Dubai: As the finer details about the purposes of the unexpected visit by Israeli Prime Minister Benjamin Netanyahu to Oman last week remain deeply shrouded in mystery, analysts are increasingly inclined to tie it to Iran, rather than to Palestine.

The Palestine connection was made because a few days earlier, Sultan Qaboos received Palestinian President Mahmoud Abbas and a Palestinian delegation in Muscat.

It was tempting for observers and media to deduce that Oman, a country that has built a reputation for mediating in complex situations, was working on a mediation between Palestinians and Israelis.

However, one day after the visit and amid a flurry of denunciations and cheers, Oman’s Foreign Minister Yousuf Bin Alawi told the Manama Dialogue in Bahrain that his country was not acting as mediator and was offering ideas to help Israel and the Palestine to come together for negotiations.

Moemen Basri, a Gulf analyst, said that improving relations between Israel and Palestine would mean a trip to Egypt, not to Oman.

He said that he believed that Oman was rather working on improving the situation between the US and Iran, just like it did in 2013, and that at that Israel was a crucial factor for the success of such an enterprise.

“I see it the announcement of the visit as a bold step by Oman to find a way out of crises that are plaguing or threatening the region,” he said.

“There is of course a strong inclination to help put an end to the Israeli-Palestinian conflict by giving a new chance to the parties involved to come together, but Muscat also wants to ensure there is no conflict with Iran as the screws are being tightened around it with the serious US-imposed sanctions looming larger,” he said.

Writing for Al Sharq Al Awsat, Abdul Rahman Al Rashed argued that “what has been said about the Omani mediation between the Palestinians and the Israelis is unlikely, given that Egypt is taking over the task.”

“Is it related to the Iranian-Israeli issue? Maybe, given that Oman has the confidence of the two sides as an honest broker,” he said.

“Iran is living its worst days on two fronts. It has been struck in Syria and the US sanctions, which will culminate in depriving it of its oil exports and of dealing in dollars, are one week away. The most important development is the growing role of Israel in the region because of the Syrian civil war and the arrival of Iran and its militias into areas considered by Israel as its security belt.”

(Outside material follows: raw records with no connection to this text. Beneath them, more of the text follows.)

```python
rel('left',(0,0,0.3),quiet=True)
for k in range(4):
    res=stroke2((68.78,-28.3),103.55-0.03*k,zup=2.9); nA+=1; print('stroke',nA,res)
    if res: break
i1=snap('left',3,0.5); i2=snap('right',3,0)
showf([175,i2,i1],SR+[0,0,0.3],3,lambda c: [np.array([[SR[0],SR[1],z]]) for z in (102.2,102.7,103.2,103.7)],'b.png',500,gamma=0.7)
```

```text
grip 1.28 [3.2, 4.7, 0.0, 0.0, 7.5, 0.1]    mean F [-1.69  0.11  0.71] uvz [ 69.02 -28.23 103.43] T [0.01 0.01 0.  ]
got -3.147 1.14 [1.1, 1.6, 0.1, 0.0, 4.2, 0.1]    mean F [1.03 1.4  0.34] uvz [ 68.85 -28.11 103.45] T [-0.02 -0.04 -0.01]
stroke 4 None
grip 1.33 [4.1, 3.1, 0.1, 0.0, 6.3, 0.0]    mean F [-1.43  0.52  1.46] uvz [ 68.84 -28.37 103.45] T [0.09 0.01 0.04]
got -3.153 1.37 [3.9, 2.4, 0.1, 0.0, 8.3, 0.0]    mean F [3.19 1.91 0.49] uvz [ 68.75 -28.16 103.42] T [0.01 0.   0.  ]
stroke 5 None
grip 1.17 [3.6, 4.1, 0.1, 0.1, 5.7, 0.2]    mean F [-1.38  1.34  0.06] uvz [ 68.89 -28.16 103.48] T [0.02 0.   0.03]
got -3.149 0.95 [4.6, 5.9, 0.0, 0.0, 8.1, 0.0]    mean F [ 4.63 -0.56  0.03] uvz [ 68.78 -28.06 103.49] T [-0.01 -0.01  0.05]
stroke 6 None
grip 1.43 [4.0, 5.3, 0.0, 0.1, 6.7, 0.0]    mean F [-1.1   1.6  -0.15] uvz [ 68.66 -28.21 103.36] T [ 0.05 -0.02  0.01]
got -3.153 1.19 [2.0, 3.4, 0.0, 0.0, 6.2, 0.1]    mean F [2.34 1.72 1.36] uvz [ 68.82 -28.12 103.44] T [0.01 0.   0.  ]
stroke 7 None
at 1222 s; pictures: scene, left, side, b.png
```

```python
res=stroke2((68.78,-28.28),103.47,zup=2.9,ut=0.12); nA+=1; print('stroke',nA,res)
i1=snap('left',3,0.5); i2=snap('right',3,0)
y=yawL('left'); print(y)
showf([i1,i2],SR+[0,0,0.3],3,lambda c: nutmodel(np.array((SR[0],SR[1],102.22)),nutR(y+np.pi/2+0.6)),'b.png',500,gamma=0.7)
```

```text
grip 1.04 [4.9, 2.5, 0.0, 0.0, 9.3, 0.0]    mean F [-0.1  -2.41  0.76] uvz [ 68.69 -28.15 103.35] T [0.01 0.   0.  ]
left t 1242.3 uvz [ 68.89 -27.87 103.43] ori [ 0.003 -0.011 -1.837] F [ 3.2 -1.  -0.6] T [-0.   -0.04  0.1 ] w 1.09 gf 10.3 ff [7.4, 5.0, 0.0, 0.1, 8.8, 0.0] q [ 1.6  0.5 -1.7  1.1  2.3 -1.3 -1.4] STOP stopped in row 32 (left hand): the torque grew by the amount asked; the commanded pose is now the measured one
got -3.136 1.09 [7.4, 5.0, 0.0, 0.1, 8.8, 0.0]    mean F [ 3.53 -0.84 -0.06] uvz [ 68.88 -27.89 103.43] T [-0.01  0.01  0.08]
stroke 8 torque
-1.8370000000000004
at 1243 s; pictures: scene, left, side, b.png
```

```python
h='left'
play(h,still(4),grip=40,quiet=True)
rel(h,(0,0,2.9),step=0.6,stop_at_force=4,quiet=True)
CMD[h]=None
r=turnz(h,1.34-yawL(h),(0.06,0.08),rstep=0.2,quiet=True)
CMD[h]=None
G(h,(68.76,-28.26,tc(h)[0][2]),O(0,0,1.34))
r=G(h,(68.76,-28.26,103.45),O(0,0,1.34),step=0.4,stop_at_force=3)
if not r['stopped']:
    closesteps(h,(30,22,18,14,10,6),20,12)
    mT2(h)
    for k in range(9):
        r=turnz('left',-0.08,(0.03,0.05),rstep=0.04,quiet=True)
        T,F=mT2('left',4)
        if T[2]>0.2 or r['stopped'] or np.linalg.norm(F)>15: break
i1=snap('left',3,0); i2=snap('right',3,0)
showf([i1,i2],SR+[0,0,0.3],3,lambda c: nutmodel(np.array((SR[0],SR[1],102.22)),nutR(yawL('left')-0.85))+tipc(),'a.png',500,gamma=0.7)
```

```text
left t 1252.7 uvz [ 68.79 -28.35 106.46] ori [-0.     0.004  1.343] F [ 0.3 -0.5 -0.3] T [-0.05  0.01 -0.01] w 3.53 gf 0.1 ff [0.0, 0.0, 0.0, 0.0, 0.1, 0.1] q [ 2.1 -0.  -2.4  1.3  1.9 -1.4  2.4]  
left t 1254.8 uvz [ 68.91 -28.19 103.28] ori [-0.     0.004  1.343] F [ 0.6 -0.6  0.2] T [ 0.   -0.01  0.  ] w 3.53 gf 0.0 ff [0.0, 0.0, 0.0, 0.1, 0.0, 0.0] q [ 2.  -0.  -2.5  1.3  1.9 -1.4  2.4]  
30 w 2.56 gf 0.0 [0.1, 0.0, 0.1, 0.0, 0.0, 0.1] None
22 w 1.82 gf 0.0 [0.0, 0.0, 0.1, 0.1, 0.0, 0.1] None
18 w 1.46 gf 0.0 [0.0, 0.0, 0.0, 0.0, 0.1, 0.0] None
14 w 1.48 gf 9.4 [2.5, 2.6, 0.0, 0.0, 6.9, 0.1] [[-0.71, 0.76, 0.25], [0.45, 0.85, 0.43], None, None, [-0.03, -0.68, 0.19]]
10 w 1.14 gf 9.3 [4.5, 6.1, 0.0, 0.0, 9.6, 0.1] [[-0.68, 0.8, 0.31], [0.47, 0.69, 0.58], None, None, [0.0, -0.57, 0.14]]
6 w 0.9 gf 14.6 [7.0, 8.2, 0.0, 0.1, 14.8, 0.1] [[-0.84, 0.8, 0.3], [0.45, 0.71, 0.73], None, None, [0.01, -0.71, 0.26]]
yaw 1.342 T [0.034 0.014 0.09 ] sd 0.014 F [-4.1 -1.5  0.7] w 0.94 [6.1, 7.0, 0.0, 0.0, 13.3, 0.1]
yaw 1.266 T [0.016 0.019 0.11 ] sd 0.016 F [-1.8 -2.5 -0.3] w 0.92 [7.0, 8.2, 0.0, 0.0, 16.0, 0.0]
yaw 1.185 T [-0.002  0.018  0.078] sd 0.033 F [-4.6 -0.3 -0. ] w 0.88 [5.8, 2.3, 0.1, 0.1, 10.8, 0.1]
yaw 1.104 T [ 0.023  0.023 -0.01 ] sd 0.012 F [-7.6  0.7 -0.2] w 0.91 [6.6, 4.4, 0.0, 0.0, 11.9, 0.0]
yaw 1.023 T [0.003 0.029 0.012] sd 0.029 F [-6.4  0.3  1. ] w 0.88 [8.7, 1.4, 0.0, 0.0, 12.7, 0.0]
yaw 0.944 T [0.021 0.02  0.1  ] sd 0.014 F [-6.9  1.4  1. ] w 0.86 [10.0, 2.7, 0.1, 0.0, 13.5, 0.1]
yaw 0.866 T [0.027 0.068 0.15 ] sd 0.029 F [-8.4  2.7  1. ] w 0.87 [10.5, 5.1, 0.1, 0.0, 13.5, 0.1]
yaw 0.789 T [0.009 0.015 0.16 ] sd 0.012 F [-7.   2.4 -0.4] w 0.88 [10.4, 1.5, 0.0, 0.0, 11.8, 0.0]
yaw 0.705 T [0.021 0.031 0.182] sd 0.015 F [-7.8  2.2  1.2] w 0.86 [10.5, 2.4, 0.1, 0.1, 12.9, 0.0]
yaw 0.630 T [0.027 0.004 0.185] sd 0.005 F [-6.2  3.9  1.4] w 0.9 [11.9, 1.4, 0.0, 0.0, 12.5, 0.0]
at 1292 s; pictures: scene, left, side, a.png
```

Al Rashed said that Israel has played a critical role in decimating growing Iranian influence in Syria and thus played roles that Arab countries failed to do. “Israel has imposed itself at the very heart of the regional camps. Without its intervention, it would not have been possible to prevent the expansion of the Iranian Revolutionary Guard, which had taken advantage of the emergence of the Russian military and political presence,” he wrote.

“Will Iran increase its understanding with Israel and reassure it through mediators or does Israel want to deliver its messages to Tehran, considering that Israel is influencing the US decision to boycott Iran and to strangle it economically?”

Al Rashed predicted that such important changes in the region would not stop the activities of the Israeli leaders in Muscat.

“They are the beginning of a political division based on conflicts in Syria, Yemen and other areas.”

For columnist Khairallah Khairallah, Iran has seemingly realised the seriousness of the US and asked Oman to mediate again.

Oman had played a role in the beginning of the negotiations that led to the Iranian nuclear deal in 2015 and which the US left in 2018.

“There is, for the first time, an administration in Washington that knows exactly where the problem with Iran lies. This problem is not in the Iranian nuclear issue, which was a trick used by Tehran to cover up its regional behaviour,” Khairallah said.

“The problem is in Iranian behaviour. This behaviour is not limited to repression within Iran itself, but also includes the oppression of Arab peoples as well. What is Iran doing in Lebanon, Syria, Yemen and Iraq?”